Genome-wide profiling of a prognostic RNA-binding protein signature in esophageal cancer.

Abstract

Background: RNA-binding proteins (RBPs) are known to be involved in the initiation and development of malignant tumors, but the roles of RBPs in esophageal cancer (EC) remain unclear. This study aims to establish a prognostic signature based on RBPs through genome-wide analysis to predict the prognosis of EC patients and provide new insights into chemoresistance.

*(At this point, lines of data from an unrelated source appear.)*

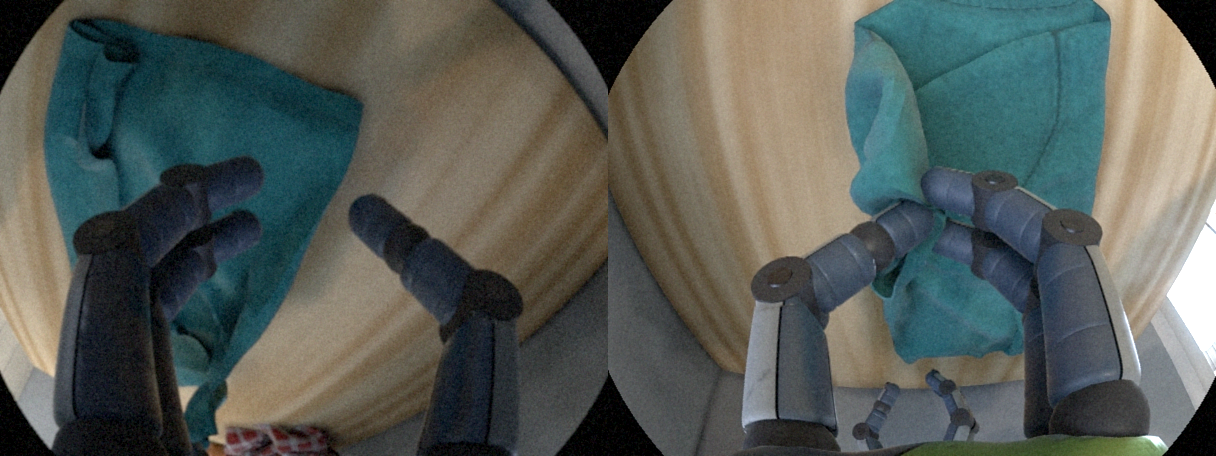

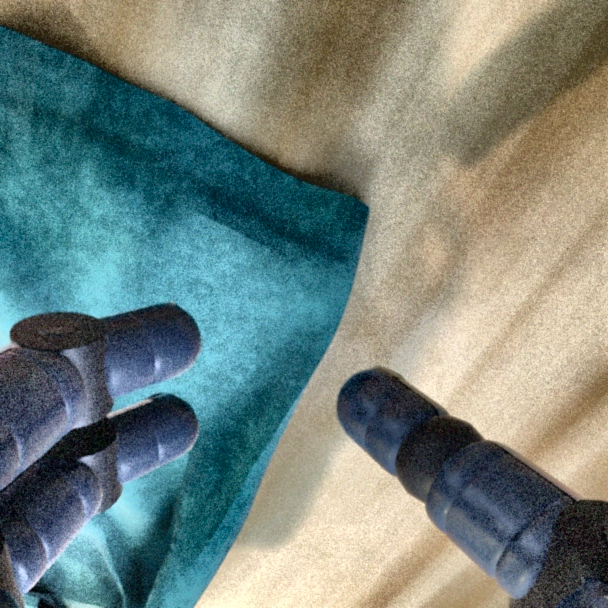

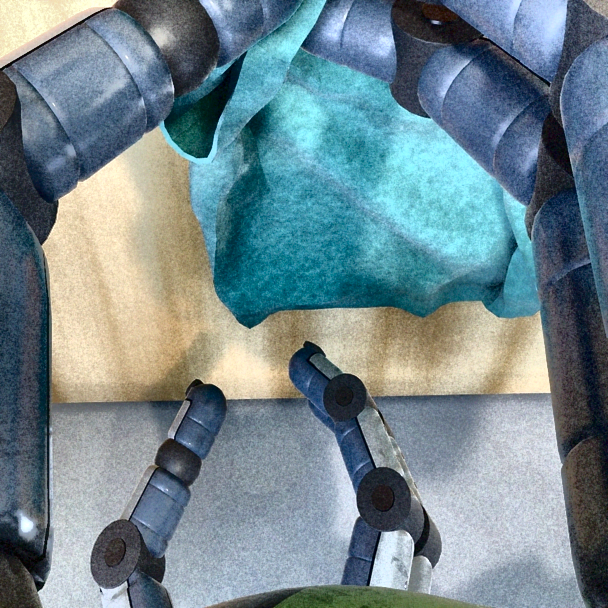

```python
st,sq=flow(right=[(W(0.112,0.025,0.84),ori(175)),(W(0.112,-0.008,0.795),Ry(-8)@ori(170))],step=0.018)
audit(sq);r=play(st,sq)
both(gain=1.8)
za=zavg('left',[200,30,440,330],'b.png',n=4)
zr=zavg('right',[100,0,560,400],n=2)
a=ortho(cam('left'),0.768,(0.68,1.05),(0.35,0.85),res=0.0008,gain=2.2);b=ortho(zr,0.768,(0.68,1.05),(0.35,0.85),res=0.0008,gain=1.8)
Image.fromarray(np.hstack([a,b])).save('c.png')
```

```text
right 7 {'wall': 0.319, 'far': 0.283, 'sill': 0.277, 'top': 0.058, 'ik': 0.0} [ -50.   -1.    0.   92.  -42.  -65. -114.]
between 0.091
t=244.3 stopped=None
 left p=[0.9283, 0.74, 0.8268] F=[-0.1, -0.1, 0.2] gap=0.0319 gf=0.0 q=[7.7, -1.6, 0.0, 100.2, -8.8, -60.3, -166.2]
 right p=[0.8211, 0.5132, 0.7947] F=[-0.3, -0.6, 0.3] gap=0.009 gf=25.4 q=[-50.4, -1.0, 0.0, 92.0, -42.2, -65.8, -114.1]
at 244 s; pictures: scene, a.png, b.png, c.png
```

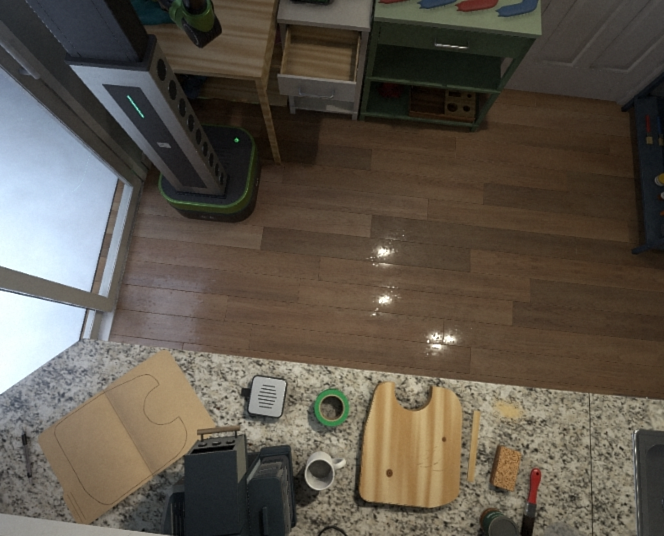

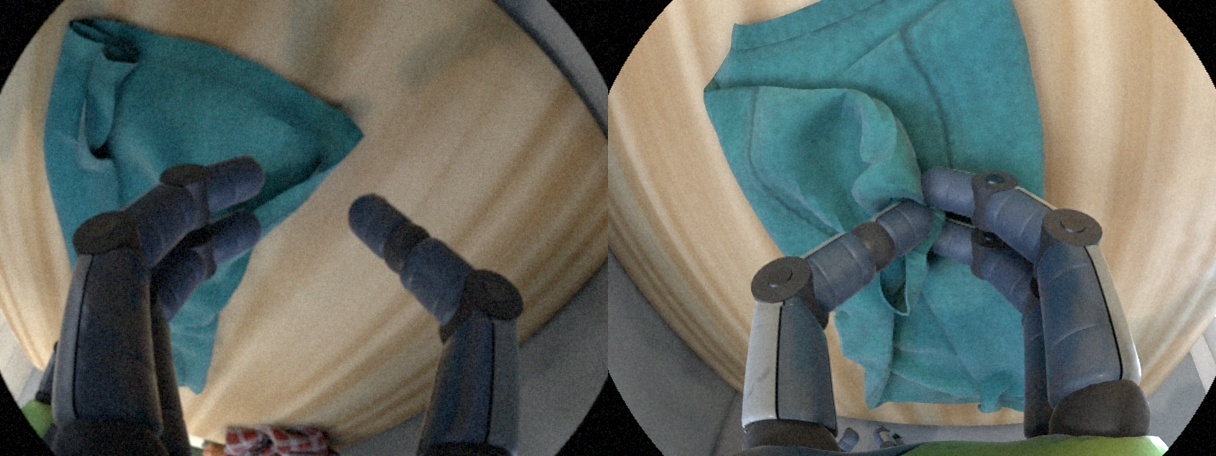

Methods: The gene expression profiles and clinical data of patients with EC were downloaded from the Xena database. Candidate genes were obtained by taking the intersection of RBP genes, Kyoto Encyclopedia of Genes and Genomes pathway-related genes, and differentially expressed RBP genes from cluster analysis. Hub genes were extracted via protein-protein interaction network construction. A Cox proportional hazards regression model with seven prognostic RBPs (TRMT2A, PDHA1, MPRIP, KRI1, IL17A, HSPA1A, and HIST1H4J) was built. The risk score of each patient in internal and external dataset cohorts was calculated, and then the patients were divided into two groups based on the median value.

Results: There were significant differences in survival curves between the two risk groups in the internal and external dataset cohorts (P<0.05). In terms of chemotherapy, there was a significant association between RBP risk score and response to chemotherapy, with low-risk patients being more likely to achieve complete response. Finally, univariate and multivariate analyses indicated that the risk score was significantly correlated with overall survival (P<0.05), and pathological stage could also be used independently to predict the prognosis of EC.

Conclusions: Our study indicated that the RBP signature could serve as a prognostic biomarker of EC and provided new insights into the chemoresistance of this disease.